Union Bank of Georgetown v. Corcoran

5 D.C. 513

This text of 5 D.C. 513 (Union Bank of Georgetown v. Corcoran) is published on Counsel Stack Legal Research, covering U.S. Circuit Court for the District of District of Columbia primary law. Counsel Stack provides free access to over 12 million legal documents including statutes, case law, regulations, and constitutions.

Bluebook
Union Bank of Georgetown v. Corcoran, 5 D.C. 513 (circtddc 1838).

Opinion

But the Court (nem'. con.) overruled the objection, the plaintiffs’ counsel, in opening the case to the jury, having admitted that certain property had been assigned to a trustee to be applied to the payment generally of the debts of Thomas Corcoran, senior, and that $1,800 had been paid into the plaintiffs’ bank, to be so applied, a proportion of which was applicable to the note of Thomas Corcoran, senior, mentioned in the indorsement aforesaid.

Mr. Coxe, for the defendant, objected to the admissibility in evidence of the note upon which this action was founded.

But the Court overruled the objection, and the note was read.
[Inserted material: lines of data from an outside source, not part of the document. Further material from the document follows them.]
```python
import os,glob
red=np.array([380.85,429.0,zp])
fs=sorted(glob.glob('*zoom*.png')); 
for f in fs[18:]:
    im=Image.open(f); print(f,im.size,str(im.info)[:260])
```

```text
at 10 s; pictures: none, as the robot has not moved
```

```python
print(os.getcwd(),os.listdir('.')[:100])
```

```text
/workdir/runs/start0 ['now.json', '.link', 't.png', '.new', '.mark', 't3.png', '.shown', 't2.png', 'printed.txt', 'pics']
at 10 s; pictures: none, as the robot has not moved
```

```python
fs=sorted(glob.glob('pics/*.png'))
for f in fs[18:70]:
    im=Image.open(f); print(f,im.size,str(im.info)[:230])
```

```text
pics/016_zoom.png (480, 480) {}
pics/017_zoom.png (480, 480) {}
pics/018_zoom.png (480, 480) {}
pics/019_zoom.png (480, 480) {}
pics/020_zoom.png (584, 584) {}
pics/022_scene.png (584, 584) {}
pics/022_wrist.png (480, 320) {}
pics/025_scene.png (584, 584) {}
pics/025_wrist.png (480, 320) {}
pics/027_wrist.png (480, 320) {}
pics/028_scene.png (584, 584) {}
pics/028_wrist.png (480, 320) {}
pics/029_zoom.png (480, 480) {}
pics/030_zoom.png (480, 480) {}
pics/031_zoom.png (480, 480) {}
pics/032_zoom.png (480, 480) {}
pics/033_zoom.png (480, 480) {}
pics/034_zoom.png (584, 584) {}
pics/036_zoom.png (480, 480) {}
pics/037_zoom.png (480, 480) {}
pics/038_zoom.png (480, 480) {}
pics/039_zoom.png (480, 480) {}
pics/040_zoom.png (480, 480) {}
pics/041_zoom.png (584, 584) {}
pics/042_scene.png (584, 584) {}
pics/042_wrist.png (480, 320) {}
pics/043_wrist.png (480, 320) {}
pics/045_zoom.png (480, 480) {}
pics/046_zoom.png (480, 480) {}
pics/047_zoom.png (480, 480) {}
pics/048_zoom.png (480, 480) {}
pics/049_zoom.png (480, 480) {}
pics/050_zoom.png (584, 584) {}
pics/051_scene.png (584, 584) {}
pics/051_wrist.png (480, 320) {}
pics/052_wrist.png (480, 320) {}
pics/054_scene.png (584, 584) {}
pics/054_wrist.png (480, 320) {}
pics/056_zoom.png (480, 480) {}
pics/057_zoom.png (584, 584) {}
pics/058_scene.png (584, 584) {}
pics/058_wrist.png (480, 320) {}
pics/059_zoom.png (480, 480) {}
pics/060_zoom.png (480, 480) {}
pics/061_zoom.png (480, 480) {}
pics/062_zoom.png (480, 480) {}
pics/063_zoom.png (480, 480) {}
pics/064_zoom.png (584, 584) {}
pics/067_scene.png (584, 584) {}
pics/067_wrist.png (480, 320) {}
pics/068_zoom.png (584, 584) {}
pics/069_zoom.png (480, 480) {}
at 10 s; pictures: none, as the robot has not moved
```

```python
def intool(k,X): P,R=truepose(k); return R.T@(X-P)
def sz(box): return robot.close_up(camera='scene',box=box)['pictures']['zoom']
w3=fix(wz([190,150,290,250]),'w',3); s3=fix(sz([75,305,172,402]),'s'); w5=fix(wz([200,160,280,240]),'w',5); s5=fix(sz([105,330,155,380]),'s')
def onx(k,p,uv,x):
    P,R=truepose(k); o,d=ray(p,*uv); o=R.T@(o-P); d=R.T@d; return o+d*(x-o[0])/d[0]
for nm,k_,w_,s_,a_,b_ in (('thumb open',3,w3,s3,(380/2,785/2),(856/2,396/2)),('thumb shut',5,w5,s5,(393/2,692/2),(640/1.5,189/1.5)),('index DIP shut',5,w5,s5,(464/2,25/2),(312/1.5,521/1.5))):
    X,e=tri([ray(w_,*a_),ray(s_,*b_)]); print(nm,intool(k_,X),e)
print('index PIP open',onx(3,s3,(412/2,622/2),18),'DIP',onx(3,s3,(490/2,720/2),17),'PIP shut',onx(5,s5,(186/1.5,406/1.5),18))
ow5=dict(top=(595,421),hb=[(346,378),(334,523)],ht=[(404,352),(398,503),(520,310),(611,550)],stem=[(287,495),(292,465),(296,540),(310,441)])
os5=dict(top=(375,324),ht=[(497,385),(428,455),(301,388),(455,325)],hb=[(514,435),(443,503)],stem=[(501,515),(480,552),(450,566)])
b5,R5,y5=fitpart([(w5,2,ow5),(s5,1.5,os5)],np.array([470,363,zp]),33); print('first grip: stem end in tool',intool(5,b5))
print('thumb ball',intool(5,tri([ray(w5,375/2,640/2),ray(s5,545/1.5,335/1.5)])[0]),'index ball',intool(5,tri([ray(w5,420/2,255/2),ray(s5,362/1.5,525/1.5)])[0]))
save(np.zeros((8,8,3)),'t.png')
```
Whereupon the defendant’s counsel prayed the Court to instruct the jury that upon this evidence the plaintiff was not entitled to recover ; or if entitled to recover, not more than nominal damages, [514]*514without first showing the note of Thomas Corcoran, senior, as described in the said indorsement, and showing further what amount of money is now due thereon ; (Chitty, 154, last edition.) But the Court, (Thruston, J. absent,) refused to give the instruction, and the defendant’s counsel took a bill of exceptions.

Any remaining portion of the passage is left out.